Effect of protein skimmer flowrate and efficiency on the system DOC concentration.
Take Home Message
There is little difference in systems where efficiency times the flowrate processed is the same.
Aim: to determine if it is inefficent to have a protein skimmer recirulation water within the sump.
Base System Parameters
Tank volume: 1,000 lt
Sump volume: 200 lt
Tank circulation rate: 3,000 lt/h
Return pump rate: 1,000 lt/h
Skimmer pump rate: 1,000lt/h
Initial DOC: 83.3 mg/lt
DOC increase: 0.8 mg/l
DOC increase period: 1.00 min
Skimmer efficiency: 0.30
Skimmer exit DOC: 10.0 mg/lt
Metabolism rate: 0 /min
Results
Increasing the rate of water flow through the protein skimmer, keeping all other variables constant, has a significant positive impact on the amount of DOC removed from the water.
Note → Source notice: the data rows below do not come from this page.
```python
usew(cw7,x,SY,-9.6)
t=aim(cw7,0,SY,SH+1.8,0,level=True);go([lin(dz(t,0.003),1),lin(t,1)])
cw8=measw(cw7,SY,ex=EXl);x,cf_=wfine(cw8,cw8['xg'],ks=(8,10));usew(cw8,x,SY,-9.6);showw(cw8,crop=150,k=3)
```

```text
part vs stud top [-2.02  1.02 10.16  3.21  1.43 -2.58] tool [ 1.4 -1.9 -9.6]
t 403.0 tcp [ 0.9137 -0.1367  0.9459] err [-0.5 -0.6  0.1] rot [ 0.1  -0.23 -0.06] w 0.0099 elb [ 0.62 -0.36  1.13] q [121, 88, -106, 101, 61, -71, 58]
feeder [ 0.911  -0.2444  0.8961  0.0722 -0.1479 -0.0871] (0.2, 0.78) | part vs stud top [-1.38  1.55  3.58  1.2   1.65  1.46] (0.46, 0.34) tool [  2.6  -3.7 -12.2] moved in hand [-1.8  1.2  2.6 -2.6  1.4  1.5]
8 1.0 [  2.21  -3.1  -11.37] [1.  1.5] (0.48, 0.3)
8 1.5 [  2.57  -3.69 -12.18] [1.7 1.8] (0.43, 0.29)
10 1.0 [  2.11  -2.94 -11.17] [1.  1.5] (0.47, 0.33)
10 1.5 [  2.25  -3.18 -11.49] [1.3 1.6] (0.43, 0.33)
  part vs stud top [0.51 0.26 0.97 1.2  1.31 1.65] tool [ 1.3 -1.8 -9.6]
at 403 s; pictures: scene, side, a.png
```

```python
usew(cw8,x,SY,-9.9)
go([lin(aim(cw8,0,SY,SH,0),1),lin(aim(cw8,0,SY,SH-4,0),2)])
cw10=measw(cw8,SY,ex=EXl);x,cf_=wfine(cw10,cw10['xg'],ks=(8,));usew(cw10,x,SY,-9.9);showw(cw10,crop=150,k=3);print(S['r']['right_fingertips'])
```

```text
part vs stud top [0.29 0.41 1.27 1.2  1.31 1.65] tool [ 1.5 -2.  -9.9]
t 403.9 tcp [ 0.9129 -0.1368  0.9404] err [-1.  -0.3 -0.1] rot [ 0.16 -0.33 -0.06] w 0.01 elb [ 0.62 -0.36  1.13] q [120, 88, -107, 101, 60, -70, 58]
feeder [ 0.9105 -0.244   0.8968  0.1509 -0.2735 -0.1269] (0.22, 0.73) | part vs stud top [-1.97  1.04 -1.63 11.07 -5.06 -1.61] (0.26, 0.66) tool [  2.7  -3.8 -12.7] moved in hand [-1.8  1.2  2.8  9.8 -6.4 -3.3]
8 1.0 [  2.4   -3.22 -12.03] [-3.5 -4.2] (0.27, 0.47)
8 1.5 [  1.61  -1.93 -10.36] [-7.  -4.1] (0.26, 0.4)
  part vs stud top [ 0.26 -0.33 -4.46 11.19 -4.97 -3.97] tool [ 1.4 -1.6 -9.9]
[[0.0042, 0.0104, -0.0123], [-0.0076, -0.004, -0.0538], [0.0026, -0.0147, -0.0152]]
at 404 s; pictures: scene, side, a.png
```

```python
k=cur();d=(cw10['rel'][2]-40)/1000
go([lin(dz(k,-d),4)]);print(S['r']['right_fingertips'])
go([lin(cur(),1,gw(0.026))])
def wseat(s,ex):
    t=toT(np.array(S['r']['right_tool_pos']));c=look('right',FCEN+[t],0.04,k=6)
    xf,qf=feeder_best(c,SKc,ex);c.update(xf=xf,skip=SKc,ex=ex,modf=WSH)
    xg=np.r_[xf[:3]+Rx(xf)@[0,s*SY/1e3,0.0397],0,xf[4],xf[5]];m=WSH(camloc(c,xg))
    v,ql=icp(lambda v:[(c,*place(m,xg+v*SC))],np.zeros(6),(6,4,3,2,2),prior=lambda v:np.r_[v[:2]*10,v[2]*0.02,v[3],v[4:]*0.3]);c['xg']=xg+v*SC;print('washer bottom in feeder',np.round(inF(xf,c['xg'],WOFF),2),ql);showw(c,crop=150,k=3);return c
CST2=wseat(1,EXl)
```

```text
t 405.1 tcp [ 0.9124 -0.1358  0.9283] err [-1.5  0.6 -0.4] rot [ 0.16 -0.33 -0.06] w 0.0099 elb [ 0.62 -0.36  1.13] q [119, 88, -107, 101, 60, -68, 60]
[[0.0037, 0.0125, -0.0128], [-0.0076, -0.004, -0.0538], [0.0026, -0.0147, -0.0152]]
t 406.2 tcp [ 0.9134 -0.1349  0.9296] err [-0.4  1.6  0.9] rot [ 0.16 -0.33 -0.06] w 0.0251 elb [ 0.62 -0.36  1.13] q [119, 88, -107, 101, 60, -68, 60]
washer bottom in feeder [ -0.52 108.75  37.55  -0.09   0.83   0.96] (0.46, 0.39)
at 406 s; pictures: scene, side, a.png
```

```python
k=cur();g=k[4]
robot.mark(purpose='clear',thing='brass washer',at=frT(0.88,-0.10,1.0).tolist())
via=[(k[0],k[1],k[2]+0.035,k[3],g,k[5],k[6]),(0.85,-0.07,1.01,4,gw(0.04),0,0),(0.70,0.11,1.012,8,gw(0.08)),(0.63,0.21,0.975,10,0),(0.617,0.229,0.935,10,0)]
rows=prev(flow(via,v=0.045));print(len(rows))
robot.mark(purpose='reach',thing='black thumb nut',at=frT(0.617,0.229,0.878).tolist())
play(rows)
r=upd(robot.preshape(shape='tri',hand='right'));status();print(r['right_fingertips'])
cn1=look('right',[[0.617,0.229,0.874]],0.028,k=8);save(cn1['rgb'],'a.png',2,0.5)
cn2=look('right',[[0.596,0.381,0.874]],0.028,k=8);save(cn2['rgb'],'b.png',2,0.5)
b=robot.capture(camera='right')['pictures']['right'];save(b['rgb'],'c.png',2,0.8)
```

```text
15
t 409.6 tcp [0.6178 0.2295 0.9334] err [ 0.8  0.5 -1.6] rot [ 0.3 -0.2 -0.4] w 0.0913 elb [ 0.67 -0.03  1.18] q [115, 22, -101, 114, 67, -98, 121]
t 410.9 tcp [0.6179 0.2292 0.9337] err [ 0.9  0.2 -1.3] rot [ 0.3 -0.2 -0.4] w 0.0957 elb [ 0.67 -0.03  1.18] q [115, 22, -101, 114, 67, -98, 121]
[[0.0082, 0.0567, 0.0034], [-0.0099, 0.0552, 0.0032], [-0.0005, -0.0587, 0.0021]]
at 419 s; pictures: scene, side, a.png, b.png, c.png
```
If instead the return rate was increased, other variables constant, then only a slight positive impact is incurred. Not surprisingly, increasing both has a dramatic positive effect on the DOC concentration. Therefore, it is more advantageous in this system to increase the flowrate through the protein skimmer than the sump and it is not inefficient to have water recirculating within the sump area.
Effect of protein skimmer flowrate and return rate on the system DOC concentration.
Now for a light variation on this system. In the above case the skimmer is fed directly from the overflow water from the main display tank. What is the difference between having a protein skimmer taking the water from the entry and exit sections of the sump and returning the water to the opposite end? As shown by the below graph, having the skimmer outlet down stream from the outelt, with no mixing of the water, is more efficient.
Effect of protein skimmer feed and return point within the sump.
Take Home Message
It is inefficient to have the return flowrate faster than your skimmer flowrate or mixing the skimmer outlet water with skimmer inlet water.